“I think I heard you remark that you would give ten thousand to know Merriwell’s secret,” said Manton. “I’ll tell you what it is, and it won’t cost you a dollar. Pick out easy marks as opponents. In that manner you’ll always be a winner.”
“I don’t fancy you think we have many easy marks belonging to this club or entered for the tournament?”
“No, not many.”
“Will you name some of the events in which men are entered who cannot be defeated by Merriwell?”
“Ye-e-es; the standing long jump, the high jump, and the pole vault. The champions of the country are entered for these events, and Merriwell would be outclassed in any one of them.”
“Perhaps he may be induced to take part in them.”

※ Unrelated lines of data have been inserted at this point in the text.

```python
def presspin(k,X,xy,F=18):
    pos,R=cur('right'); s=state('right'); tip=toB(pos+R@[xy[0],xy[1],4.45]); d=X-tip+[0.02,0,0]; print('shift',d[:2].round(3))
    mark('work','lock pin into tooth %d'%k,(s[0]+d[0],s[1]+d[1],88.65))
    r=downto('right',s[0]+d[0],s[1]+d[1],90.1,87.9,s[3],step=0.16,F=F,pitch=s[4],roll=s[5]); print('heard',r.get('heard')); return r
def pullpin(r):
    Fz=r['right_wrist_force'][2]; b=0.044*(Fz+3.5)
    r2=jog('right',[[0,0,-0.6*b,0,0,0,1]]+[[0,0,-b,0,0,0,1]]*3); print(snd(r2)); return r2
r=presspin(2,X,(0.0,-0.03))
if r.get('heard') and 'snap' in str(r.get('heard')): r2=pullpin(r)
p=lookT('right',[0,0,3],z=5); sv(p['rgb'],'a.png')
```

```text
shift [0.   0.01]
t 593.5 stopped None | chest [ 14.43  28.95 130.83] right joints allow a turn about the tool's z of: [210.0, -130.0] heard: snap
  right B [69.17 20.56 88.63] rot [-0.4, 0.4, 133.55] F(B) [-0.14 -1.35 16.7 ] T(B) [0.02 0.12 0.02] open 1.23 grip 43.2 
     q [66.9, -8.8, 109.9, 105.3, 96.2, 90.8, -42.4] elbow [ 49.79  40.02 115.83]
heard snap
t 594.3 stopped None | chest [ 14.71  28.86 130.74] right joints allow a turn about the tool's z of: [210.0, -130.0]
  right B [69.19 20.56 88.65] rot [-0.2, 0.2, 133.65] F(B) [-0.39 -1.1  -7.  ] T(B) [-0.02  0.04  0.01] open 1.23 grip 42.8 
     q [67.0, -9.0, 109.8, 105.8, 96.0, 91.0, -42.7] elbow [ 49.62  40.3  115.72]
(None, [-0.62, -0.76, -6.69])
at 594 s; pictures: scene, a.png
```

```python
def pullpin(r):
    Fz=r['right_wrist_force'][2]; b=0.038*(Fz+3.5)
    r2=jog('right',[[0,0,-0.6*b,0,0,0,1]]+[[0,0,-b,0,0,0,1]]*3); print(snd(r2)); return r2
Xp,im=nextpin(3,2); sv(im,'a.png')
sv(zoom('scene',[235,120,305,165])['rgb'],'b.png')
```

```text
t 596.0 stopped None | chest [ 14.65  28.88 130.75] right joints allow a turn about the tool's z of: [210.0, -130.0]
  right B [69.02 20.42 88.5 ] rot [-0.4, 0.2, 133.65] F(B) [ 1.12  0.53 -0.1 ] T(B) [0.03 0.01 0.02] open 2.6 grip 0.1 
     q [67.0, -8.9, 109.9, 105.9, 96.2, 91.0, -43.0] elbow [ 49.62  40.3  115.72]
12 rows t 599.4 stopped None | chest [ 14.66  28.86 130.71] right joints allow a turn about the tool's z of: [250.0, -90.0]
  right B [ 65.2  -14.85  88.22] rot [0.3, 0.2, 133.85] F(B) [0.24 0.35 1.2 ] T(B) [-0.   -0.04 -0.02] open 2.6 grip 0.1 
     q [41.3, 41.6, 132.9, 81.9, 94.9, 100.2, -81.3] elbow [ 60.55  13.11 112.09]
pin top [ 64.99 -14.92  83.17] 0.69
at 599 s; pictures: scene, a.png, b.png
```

“I doubt it. When he finds out the men who are entered, he’ll keep out. Why, Jack Necker, the Hartford man, is going out for the world’s championship, and he can jump some. My friend Frost is entered for the pole vault. He came within an ace of defeating Burleigh, the world’s champion, last year, and he can vault eight inches higher this year than he could then. He’d make Merriwell look like a high-school kid at it.”
“Perhaps we’ll have a chance to find out very soon what Merriwell intends to do,” said Phipps, rising and looking down the winding drive. “Here comes a carriage, containing Bert Fuller and two strangers. I fancy one of the strangers is Frank Merriwell.”
The Eagle Heights A.A. was peculiar in many ways. It was a “country club” for amateur athletes, most picturesquely located on the Hudson, some miles above Peekskill. One of the qualifications for membership was that each and every member must belong to some other amateur club and must be the champion of his own club in some particular line. For instance, Bert Fuller, president of the Eagle Heights A.A., was the champion gymnast of the Madison Square A.A.; Wallace Grafter was the best shot putter of the Catskill Club; Horace Manton was the star boxer of the Albany University Club; George Branch was the leading long-distance bicyclist of the Century Club, of Boston; Philip Phipps was the champion billiard player of the Poughkeepsie Pastime Club, and Denton Frost, of the Harlem Heights A.A., was a candidate for the championship of the world at pole vaulting.
It will be readily understood that the Eagle Heights A.A. was an organization made up and maintained by rich young men, or the sons of wealthy men—gentlemen they were supposed to be, one and all. But wealth is not always the brand of birth or breeding, and, like other clubs, the Eagle Heights contained members who lacked the natural instincts of the gentleman, although they had a certain veneering, or outward polish.